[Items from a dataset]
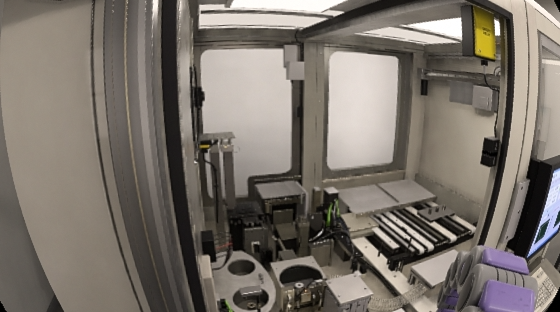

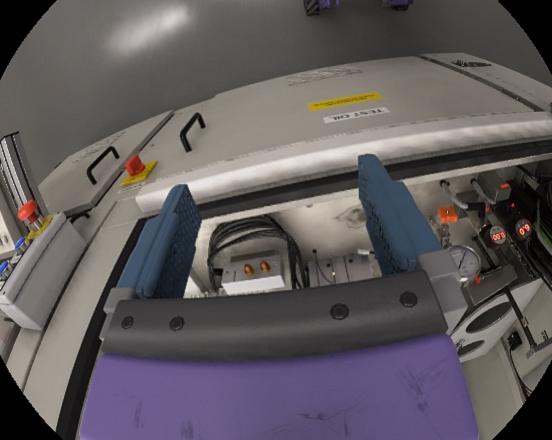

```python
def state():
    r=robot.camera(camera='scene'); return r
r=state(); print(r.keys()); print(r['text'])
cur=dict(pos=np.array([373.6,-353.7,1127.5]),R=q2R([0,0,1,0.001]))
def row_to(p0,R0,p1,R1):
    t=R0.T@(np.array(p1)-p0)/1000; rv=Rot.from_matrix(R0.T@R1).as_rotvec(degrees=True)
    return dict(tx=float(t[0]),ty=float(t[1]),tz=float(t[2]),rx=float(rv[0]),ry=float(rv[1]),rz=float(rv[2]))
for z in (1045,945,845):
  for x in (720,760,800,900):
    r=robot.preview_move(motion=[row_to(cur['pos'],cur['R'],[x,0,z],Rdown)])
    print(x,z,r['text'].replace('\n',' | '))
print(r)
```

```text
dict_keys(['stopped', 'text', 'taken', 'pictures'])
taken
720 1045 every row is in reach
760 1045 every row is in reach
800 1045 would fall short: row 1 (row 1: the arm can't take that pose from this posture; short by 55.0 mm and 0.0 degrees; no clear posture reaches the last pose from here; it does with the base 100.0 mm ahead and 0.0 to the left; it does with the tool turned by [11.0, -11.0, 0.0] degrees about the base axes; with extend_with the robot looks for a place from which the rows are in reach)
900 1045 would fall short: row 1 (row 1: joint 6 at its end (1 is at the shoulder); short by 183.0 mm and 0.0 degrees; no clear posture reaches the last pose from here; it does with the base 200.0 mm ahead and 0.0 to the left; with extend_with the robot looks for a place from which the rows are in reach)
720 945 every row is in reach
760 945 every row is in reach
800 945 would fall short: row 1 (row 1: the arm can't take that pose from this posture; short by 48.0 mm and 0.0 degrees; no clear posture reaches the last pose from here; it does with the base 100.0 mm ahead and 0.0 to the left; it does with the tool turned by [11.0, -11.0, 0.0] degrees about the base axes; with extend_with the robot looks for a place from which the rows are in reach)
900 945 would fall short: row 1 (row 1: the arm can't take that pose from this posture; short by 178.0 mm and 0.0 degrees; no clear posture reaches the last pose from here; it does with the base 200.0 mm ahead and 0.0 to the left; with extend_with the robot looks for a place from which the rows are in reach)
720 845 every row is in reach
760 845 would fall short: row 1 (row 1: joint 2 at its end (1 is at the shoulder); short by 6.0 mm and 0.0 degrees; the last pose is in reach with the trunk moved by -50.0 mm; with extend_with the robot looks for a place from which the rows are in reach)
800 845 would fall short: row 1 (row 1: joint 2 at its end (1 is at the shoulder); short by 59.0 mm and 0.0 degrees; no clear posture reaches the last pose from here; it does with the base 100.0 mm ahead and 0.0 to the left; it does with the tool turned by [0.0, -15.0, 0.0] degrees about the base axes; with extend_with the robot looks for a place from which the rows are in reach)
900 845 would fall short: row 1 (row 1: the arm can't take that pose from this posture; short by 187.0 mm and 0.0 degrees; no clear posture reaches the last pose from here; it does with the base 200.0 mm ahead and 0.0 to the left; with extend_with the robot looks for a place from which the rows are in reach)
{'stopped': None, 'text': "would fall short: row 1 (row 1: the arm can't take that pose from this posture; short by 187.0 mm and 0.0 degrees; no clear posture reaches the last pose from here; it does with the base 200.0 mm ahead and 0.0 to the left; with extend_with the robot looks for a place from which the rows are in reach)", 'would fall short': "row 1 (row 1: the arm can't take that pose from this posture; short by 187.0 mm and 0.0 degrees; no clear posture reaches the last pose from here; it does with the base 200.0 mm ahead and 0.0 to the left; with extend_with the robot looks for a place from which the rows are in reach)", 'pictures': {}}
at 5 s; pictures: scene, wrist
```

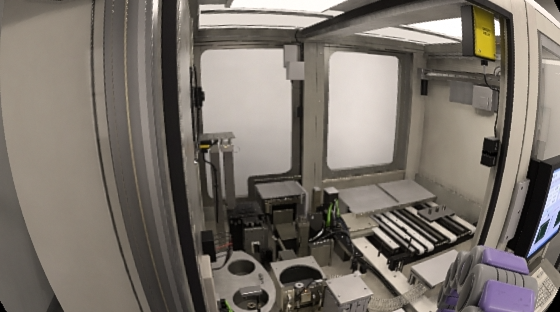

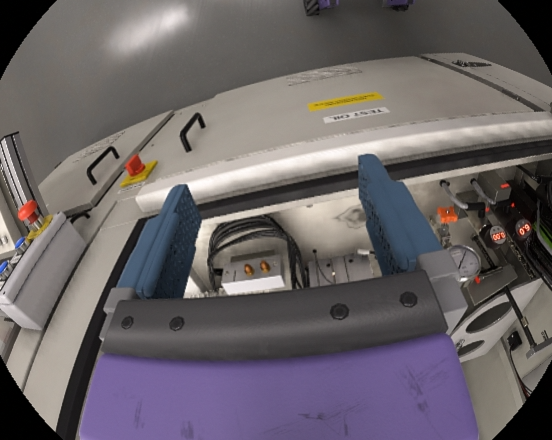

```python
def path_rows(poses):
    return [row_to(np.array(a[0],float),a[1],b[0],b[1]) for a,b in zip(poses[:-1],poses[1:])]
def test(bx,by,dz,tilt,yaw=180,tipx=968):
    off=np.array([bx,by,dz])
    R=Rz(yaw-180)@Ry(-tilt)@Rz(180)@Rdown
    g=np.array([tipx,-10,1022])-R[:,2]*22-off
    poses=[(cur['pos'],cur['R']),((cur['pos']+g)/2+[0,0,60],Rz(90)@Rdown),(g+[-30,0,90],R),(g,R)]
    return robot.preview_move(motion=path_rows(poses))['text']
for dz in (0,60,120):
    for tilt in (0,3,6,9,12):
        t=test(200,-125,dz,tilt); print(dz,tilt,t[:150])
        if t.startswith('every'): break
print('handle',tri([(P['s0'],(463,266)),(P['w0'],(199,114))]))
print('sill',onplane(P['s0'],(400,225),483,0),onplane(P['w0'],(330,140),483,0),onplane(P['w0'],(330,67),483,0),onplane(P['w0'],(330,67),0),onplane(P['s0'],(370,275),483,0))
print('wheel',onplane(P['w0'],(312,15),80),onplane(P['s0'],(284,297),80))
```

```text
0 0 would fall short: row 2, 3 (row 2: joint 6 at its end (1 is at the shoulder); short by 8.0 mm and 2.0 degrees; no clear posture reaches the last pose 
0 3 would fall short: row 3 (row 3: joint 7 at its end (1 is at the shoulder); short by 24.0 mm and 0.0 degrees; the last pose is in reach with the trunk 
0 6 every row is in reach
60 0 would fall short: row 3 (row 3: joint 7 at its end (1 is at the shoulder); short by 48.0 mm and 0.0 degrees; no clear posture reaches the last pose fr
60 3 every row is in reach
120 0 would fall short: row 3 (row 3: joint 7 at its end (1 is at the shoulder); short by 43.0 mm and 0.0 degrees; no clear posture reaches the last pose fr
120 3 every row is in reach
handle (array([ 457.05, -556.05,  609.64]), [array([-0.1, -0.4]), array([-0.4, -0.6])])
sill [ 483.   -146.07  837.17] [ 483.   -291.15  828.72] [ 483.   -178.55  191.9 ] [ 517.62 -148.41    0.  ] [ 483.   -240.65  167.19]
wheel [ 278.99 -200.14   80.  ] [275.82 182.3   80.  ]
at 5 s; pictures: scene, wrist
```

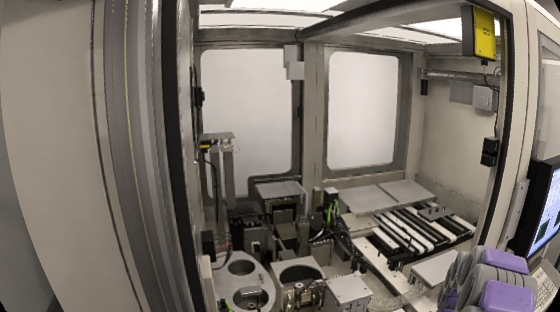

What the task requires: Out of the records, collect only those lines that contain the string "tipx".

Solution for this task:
def test(bx,by,dz,tilt,yaw=180,tipx=968):
    g=np.array([tipx,-10,1022])-R[:,2]*22-off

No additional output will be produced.